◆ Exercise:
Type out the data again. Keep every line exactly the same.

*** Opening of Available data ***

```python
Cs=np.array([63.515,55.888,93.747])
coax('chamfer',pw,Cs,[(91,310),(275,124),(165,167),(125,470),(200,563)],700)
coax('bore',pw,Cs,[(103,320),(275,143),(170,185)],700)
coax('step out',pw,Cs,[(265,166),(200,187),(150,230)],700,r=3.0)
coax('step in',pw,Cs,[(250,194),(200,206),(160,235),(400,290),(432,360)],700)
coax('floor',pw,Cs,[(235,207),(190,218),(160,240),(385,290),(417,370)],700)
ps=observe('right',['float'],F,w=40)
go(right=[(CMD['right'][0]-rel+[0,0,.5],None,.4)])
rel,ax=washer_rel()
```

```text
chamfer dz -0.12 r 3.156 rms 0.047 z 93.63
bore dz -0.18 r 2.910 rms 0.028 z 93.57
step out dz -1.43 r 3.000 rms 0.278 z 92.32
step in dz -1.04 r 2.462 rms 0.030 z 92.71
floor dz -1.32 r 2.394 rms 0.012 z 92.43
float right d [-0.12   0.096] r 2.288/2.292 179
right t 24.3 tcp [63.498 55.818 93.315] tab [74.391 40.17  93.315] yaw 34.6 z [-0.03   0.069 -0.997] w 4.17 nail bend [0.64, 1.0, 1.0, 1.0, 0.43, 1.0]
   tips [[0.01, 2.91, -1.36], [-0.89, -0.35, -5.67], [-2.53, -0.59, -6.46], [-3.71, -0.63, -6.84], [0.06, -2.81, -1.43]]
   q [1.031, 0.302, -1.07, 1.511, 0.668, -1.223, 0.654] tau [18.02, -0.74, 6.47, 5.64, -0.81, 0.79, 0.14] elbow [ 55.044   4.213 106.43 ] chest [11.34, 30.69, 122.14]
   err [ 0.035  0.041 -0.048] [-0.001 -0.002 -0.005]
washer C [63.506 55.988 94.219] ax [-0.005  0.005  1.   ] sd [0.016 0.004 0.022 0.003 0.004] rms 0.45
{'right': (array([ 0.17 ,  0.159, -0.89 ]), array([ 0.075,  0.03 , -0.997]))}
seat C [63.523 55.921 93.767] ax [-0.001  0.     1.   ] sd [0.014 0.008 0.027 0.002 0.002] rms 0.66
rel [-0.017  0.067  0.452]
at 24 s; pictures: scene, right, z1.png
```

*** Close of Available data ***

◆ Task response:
```python
Cs=np.array([63.515,55.888,93.747])
coax('chamfer',pw,Cs,[(91,310),(275,124),(165,167),(125,470),(200,563)],700)
coax('bore',pw,Cs,[(103,320),(275,143),(170,185)],700)
coax('step out',pw,Cs,[(265,166),(200,187),(150,230)],700,r=3.0)
coax('step in',pw,Cs,[(250,194),(200,206),(160,235),(400,290),(432,360)],700)
coax('floor',pw,Cs,[(235,207),(190,218),(160,240),(385,290),(417,370)],700)
ps=observe('right',['float'],F,w=40)
go(right=[(CMD['right'][0]-rel+[0,0,.5],None,.4)])
rel,ax=washer_rel()
```

```text
chamfer dz -0.12 r 3.156 rms 0.047 z 93.63
bore dz -0.18 r 2.910 rms 0.028 z 93.57
step out dz -1.43 r 3.000 rms 0.278 z 92.32
step in dz -1.04 r 2.462 rms 0.030 z 92.71
floor dz -1.32 r 2.394 rms 0.012 z 92.43
float right d [-0.12   0.096] r 2.288/2.292 179
right t 24.3 tcp [63.498 55.818 93.315] tab [74.391 40.17  93.315] yaw 34.6 z [-0.03   0.069 -0.997] w 4.17 nail bend [0.64, 1.0, 1.0, 1.0, 0.43, 1.0]
   tips [[0.01, 2.91, -1.36], [-0.89, -0.35, -5.67], [-2.53, -0.59, -6.46], [-3.71, -0.63, -6.84], [0.06, -2.81, -1.43]]
   q [1.031, 0.302, -1.07, 1.511, 0.668, -1.223, 0.654] tau [18.02, -0.74, 6.47, 5.64, -0.81, 0.79, 0.14] elbow [ 55.044   4.213 106.43 ] chest [11.34, 30.69, 122.14]
   err [ 0.035  0.041 -0.048] [-0.001 -0.002 -0.005]
washer C [63.506 55.988 94.219] ax [-0.005  0.005  1.   ] sd [0.016 0.004 0.022 0.003 0.004] rms 0.45
{'right': (array([ 0.17 ,  0.159, -0.89 ]), array([ 0.075,  0.03 , -0.997]))}
seat C [63.523 55.921 93.767] ax [-0.001  0.     1.   ] sd [0.014 0.008 0.027 0.002 0.002] rms 0.66
rel [-0.017  0.067  0.452]
at 24 s; pictures: scene, right, z1.png
```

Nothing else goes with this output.